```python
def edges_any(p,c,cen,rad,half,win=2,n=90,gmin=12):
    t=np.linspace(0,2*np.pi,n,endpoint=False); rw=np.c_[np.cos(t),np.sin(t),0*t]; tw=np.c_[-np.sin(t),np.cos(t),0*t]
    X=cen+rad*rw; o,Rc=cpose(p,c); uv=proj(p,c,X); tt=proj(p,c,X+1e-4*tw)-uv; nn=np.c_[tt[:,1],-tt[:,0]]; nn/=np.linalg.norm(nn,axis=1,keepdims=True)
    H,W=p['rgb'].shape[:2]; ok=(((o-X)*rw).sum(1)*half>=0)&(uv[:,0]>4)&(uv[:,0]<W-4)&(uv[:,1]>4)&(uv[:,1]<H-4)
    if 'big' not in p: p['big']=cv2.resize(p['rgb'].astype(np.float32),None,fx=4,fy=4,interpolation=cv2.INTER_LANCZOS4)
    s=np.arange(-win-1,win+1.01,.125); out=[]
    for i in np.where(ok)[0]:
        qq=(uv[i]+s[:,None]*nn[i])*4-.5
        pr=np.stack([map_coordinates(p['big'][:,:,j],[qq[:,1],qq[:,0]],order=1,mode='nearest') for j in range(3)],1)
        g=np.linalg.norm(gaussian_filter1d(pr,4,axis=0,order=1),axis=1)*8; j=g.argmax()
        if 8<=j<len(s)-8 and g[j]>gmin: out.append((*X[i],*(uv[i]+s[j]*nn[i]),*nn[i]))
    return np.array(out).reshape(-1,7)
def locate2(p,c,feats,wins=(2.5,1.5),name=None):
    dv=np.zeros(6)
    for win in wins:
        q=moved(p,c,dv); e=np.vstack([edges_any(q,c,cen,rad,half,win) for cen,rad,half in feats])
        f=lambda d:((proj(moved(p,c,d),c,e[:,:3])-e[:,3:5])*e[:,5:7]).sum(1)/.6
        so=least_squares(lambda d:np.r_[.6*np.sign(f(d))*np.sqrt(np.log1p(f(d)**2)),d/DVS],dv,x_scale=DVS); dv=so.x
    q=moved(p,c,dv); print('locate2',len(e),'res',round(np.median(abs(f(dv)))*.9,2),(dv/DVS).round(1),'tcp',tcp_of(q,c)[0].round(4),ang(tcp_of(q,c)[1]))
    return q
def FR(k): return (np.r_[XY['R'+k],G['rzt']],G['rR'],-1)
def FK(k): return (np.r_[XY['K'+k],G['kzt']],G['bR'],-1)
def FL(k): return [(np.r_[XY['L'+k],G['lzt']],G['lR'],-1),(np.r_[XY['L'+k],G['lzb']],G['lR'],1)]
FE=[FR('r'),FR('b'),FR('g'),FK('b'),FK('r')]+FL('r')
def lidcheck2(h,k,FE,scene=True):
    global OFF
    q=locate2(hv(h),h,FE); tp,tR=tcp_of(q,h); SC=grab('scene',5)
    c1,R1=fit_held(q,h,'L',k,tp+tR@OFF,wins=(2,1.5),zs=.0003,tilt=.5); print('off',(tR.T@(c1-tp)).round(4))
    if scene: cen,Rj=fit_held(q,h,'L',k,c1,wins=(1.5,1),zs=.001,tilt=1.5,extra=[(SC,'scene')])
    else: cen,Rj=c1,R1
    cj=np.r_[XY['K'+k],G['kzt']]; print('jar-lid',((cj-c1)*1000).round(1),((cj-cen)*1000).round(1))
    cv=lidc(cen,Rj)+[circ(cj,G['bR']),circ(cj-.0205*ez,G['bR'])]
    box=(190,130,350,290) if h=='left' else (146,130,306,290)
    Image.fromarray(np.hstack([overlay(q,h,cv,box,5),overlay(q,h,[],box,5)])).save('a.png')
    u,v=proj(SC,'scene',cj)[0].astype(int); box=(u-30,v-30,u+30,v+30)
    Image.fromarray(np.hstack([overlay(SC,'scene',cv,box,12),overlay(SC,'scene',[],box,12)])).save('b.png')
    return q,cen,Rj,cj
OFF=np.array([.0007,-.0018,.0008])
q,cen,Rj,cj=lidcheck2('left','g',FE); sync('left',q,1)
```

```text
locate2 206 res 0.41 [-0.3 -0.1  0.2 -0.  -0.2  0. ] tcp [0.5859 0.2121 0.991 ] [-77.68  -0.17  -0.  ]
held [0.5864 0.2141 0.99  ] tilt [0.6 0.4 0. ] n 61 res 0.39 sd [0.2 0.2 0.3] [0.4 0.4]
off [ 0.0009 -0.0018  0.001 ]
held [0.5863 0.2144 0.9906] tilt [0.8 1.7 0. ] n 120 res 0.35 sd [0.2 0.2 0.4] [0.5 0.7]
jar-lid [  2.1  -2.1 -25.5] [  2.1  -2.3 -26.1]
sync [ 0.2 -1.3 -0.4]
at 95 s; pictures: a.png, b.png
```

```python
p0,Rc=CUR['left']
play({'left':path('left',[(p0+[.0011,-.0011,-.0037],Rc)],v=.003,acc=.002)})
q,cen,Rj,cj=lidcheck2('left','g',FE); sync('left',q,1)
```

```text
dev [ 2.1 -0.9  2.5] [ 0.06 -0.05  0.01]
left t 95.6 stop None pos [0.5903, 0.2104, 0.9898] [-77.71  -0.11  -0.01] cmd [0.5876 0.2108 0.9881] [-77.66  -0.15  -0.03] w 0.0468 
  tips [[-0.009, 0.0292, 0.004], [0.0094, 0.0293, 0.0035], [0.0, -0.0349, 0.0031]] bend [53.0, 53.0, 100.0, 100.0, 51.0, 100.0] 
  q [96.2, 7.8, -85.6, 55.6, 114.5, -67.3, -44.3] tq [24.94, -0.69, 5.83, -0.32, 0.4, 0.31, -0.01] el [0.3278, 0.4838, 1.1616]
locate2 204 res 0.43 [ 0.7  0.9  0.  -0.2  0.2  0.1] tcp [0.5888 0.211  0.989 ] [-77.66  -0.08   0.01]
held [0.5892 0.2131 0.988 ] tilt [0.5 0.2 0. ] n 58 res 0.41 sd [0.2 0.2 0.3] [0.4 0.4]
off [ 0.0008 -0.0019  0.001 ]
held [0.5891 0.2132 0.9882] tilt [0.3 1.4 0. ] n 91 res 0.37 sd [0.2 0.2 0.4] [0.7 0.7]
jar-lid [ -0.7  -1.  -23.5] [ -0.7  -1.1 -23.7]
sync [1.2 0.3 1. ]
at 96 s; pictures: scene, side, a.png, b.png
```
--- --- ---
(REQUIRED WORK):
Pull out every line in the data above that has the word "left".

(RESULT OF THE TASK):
    box=(190,130,350,290) if h=='left' else (146,130,306,290)
q,cen,Rj,cj=lidcheck2('left','g',FE); sync('left',q,1)
p0,Rc=CUR['left']
play({'left':path('left',[(p0+[.0011,-.0011,-.0037],Rc)],v=.003,acc=.002)})
q,cen,Rj,cj=lidcheck2('left','g',FE); sync('left',q,1)
left t 95.6 stop None pos [0.5903, 0.2104, 0.9898] [-77.71  -0.11  -0.01] cmd [0.5876 0.2108 0.9881] [-77.66  -0.15  -0.03] w 0.0468 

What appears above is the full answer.